Coming back to the original theme, gentlemen, is better to remeber that the German Government proposed, in Dec. 1916, a general peace agreement without annexations or indemnities. This "white peace" wa s labelled by the British as the great german Peace offensive and was refused by the Entente, except for Russia who said, in Jan. 1917, that this proposal could be discussed as a starting point to end the war. Western immediate pressures on the starving Russia and the corrupt Imperial court put an end at the accidend within days. One of the protagonist of the British underground policy at St. Petersgrad was Sir Samuel Hoare (nicknamed "The reptile" by his collegue and old enemy Churchill), In this same time was active for the same, political purpose, in the Russian capital a brilliant, young major ot the Italian Army Staff, Ugo Cavallero, future Marshal of the Regio Esercito.

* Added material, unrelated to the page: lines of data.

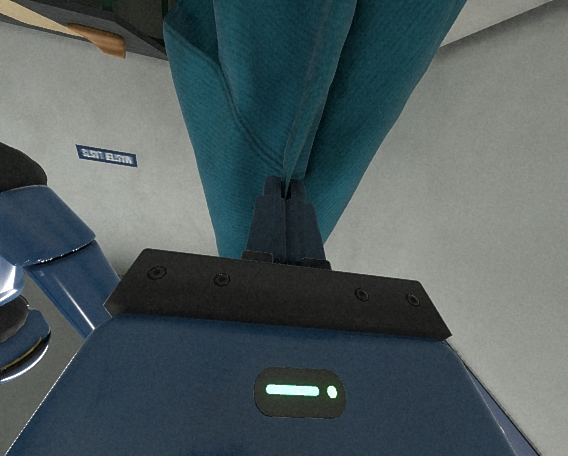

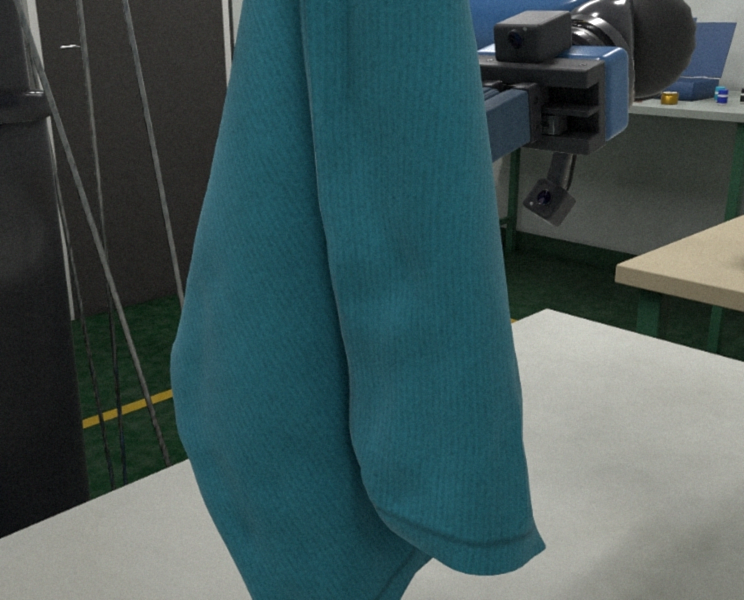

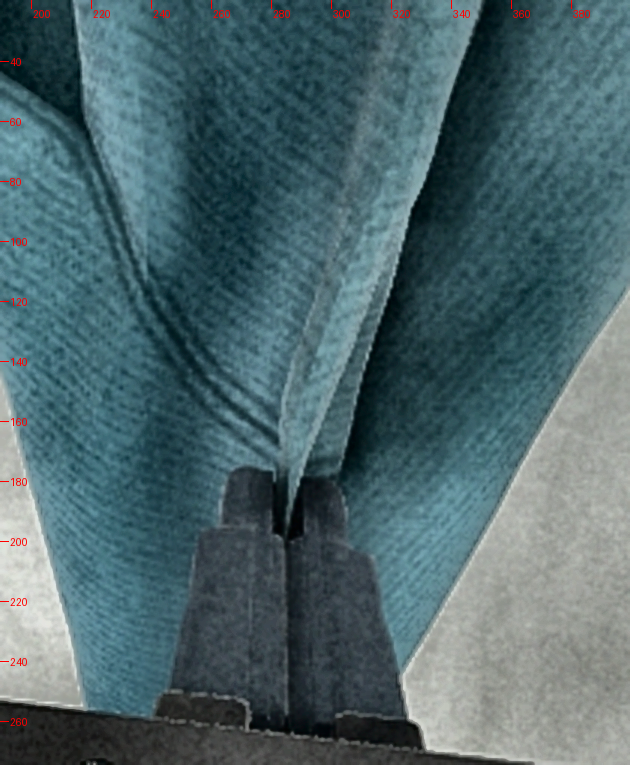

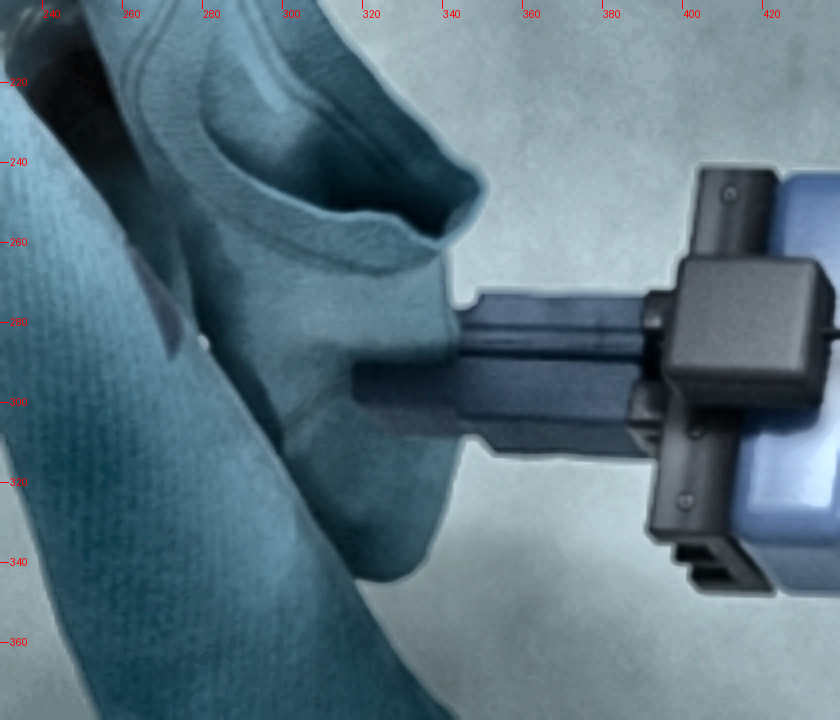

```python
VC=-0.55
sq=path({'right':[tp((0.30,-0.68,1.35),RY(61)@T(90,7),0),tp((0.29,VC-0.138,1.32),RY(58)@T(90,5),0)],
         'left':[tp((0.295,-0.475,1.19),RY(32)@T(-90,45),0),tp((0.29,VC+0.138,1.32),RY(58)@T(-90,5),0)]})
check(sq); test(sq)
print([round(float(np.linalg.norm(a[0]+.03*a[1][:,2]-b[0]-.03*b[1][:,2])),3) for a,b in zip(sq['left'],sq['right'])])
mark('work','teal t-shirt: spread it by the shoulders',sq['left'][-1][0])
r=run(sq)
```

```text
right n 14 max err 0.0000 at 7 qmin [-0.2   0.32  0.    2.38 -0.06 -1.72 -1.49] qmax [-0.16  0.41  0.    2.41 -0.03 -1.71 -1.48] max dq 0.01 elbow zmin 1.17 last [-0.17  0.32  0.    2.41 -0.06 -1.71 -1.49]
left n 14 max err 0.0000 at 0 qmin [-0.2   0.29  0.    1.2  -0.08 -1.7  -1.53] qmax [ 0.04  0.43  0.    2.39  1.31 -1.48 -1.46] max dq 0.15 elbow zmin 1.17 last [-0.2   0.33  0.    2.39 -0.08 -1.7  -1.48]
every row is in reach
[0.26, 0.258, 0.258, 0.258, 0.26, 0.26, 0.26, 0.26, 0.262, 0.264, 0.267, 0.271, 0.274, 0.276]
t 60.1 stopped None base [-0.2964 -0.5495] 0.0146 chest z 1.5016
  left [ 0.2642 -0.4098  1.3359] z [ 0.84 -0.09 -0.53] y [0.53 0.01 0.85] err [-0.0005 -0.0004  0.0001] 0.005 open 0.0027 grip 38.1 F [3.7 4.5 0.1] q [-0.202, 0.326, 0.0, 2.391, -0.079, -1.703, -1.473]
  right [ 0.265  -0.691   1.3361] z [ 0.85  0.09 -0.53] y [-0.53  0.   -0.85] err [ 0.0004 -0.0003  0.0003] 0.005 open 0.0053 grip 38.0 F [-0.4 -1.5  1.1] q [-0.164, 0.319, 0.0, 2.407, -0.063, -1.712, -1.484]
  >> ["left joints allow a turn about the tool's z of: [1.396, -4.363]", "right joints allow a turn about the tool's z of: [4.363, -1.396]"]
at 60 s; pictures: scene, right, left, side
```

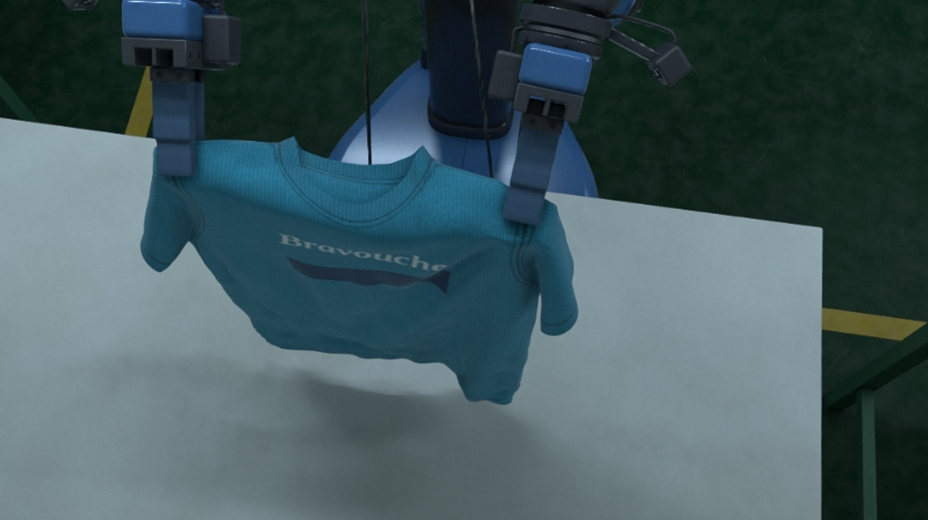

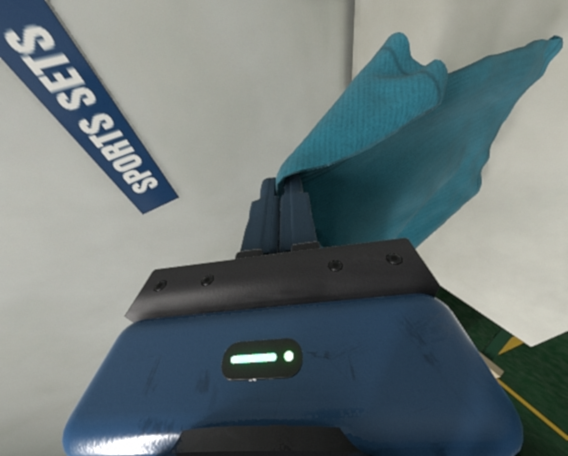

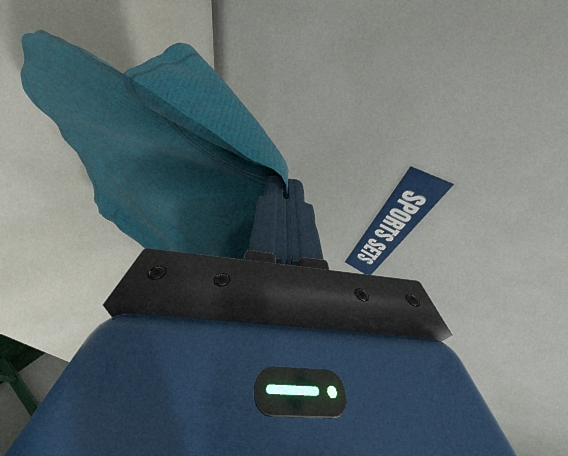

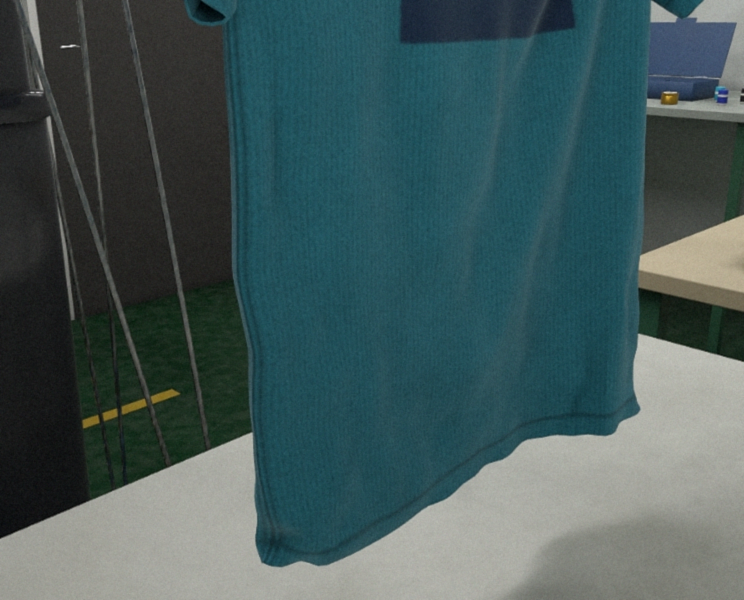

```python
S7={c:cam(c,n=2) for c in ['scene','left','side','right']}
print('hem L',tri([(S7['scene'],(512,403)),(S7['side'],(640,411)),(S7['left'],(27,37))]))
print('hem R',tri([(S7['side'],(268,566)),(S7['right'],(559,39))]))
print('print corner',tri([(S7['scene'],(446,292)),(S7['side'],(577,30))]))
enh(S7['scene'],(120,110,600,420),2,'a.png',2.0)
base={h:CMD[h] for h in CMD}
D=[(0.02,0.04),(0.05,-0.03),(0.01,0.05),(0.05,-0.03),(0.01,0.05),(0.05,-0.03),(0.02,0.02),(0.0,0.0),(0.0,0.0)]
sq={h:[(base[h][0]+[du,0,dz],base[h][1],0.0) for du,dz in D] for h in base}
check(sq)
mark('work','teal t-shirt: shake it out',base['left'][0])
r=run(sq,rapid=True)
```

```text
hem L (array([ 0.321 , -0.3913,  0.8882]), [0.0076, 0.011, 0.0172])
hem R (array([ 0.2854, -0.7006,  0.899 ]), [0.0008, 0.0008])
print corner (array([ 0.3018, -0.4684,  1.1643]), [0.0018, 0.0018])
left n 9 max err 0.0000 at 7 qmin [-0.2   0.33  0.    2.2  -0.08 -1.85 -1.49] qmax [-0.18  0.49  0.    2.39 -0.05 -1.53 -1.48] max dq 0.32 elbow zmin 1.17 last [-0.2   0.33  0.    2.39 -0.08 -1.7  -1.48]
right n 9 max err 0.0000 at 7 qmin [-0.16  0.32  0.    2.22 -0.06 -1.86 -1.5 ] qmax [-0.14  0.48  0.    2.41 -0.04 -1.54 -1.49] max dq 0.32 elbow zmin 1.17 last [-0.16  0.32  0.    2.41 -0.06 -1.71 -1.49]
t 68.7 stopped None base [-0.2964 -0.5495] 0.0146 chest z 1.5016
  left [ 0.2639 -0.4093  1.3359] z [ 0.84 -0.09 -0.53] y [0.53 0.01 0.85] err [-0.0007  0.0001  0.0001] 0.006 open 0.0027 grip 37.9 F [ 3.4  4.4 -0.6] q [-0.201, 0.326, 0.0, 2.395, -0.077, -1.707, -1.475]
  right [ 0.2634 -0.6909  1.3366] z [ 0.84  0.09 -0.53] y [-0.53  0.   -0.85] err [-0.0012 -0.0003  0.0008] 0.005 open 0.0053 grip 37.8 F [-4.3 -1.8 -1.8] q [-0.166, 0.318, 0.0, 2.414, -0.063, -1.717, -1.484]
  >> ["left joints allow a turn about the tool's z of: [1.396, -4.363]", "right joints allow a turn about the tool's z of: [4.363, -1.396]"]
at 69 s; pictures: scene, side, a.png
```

Germany government (and the two siamese brothers Hindemburg and Ludendorff too) accepted the idea of a necessary armistice and peace (hoping according President Wilson 14 points) since Aug. 1918. The Allies, however, raised the price, asking always for worste condictions, in Sept. and Oct. 1918.
In Nov. 1918, after the Austrian-Hungary army collapse at Vittorio Veneto Germany (according Ludendorff memories) had no other choice than to accept an immediate armistice as the Wien government sudden surrender opened Southern Germany to an Italian and Allied invasion.

The subsequent German red revolution was only the last nail on the coffin.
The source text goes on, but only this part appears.